Medicina e Reforma Tributária: a liberdade de empreender exige o dever de planejar

Estima-se que em Vitória, Espírito Santo, o número de profissionais de saúde formados e estabelecidos no estado tenha crescido a uma taxa superior à absorção real da demanda, sendo a  taxa de médicos por habitante de 18,7 médicos por mil habitantes, a maior densidade médica do Brasil. Em outras palavras: há mais oferta do que mercado.

Essa saturação compromete diretamente a precificação dos serviços médicos, já que a concorrência impõe descontos, pacotes, promoções e uma disputa intensa por convênios. Em um cenário de margens estreitas, qualquer incremento na carga tributária pode significar o colapso do modelo de negócio. 

A Reforma Tributária, nesse contexto, não encontra clínicas em posição confortável, mas sim estruturas pressionadas, muitas vezes operando no limite da viabilidade econômica.

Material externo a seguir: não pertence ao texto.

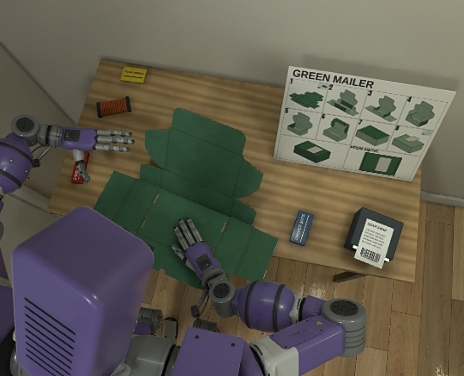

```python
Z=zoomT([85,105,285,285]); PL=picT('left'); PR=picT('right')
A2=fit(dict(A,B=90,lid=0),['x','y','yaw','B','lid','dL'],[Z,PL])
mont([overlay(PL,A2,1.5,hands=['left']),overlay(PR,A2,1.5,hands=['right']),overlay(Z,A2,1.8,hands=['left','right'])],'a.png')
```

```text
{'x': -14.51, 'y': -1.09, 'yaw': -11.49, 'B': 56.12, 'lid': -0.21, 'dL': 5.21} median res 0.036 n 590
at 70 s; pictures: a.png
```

Segundo o CRM, desde  o início da década de 1990, a quantidade de médicos mais que quadruplicou, passando de 131.278 profissionais para o número atual, registrado em janeiro de 2024. Com isso, a concorrência beneficia o consumidor, mas obriga o empreendedor a reduz suas margens e apertar seus custos.

O novo modelo brasileiro de tributação sobre consumo promete alterar drasticamente a forma como empresas se organizam, recolhem tributos e operam no dia a dia. Entre os setores mais afetados, está o de saúde, um dos mais regulados, sensíveis e, paradoxalmente, negligenciados em estratégias de eficiência tributária.

Com a criação da CBS (Contribuição sobre Bens e Serviços, de competência federal) e do IBS (Imposto sobre Bens e Serviços, de competência estadual e municipal), o modelo brasileiro de tributação passará a concentrar diversos tributos atualmente existentes, como ICMS, IPI, ISS, PIS e Cofins, cuja alíquota geral estimada poderá chegar a 28,1%. A transição iniciará já em 2026 com a alíquota teste de 0,9% para a CBS e 0,1% para o IBS, mas seus efeitos já estão batendo à porta.

Impacto da Reforma Tributária no Setor de Saúde

Uma conquista relevante do setor de saúde reside no fato de que clínicas e profissionais enquadrados nas atividades médicas terão direito à redução de 60% sobre a alíquota cheia. Trata-se de um importante reconhecimento da essencialidade da atividade médica e da sua função social.

No entanto, essa redução não é automática nem irrestrita. Depende de correta classificação da atividade econômica (CNAE), conformidade jurídica, ausência de conflitos com regimes especiais e, sobretudo, estrutura operacional condizente com o que a legislação exige. Em outras palavras, clínicas desorganizadas ou mal parametrizadas podem acabar sendo tributadas como prestadoras de serviços gerais, perdendo o direito à alíquota reduzida por puro desconhecimento técnico ou erro estratégico.

Além disso, é importante ressaltar que a redução não alcança os demais tributos, quais sejam, IRPJ e CSLL, pelo que a alíquota efetiva que atualmente é praticada em serviços médicos média de 13,33% (IRPJ, CSLL, PIS, COFINS e ISSQN) poderá ser superior a 20%.

Oportunidades na Área Médica

É nesse cenário que desponta uma oportunidade ignorada por grande parte dos gestores da área médica: clínicas e grupos que possuem receita recorrente e margem operacional podem reduzir em até 70% o valor efetivamente pago de IRPJ e CSLL, desde que estruturem corretamente sua operação. 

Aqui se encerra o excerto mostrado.